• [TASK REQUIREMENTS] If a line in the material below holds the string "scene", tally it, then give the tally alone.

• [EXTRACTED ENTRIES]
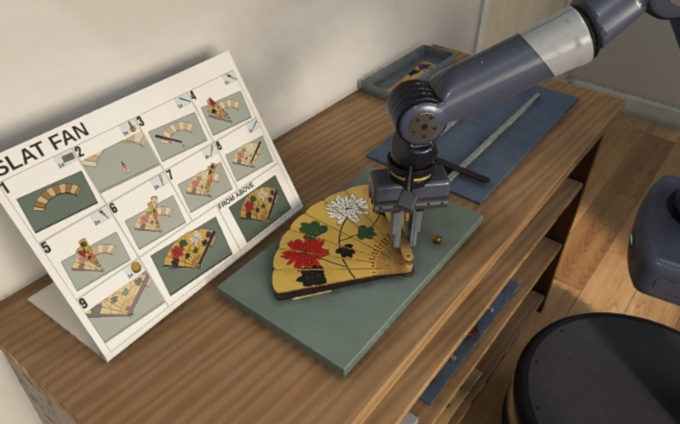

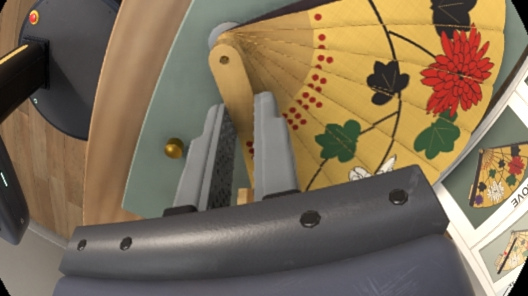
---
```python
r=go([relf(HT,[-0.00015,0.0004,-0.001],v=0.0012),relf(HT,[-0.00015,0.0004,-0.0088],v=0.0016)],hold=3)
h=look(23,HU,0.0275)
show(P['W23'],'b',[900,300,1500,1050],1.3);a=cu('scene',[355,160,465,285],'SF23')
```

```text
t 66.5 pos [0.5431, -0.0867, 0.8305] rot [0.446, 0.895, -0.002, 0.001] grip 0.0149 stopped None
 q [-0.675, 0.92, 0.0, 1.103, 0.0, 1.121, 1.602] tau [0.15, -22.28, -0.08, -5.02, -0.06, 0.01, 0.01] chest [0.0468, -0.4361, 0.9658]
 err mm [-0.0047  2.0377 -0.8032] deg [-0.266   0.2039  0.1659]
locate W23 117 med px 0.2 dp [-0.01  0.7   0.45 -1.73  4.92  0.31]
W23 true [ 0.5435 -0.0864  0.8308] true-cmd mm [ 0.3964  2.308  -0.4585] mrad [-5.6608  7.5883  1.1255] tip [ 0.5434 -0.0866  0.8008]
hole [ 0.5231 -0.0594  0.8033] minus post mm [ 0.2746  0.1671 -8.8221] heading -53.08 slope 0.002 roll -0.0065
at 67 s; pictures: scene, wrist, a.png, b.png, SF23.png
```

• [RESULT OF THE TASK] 2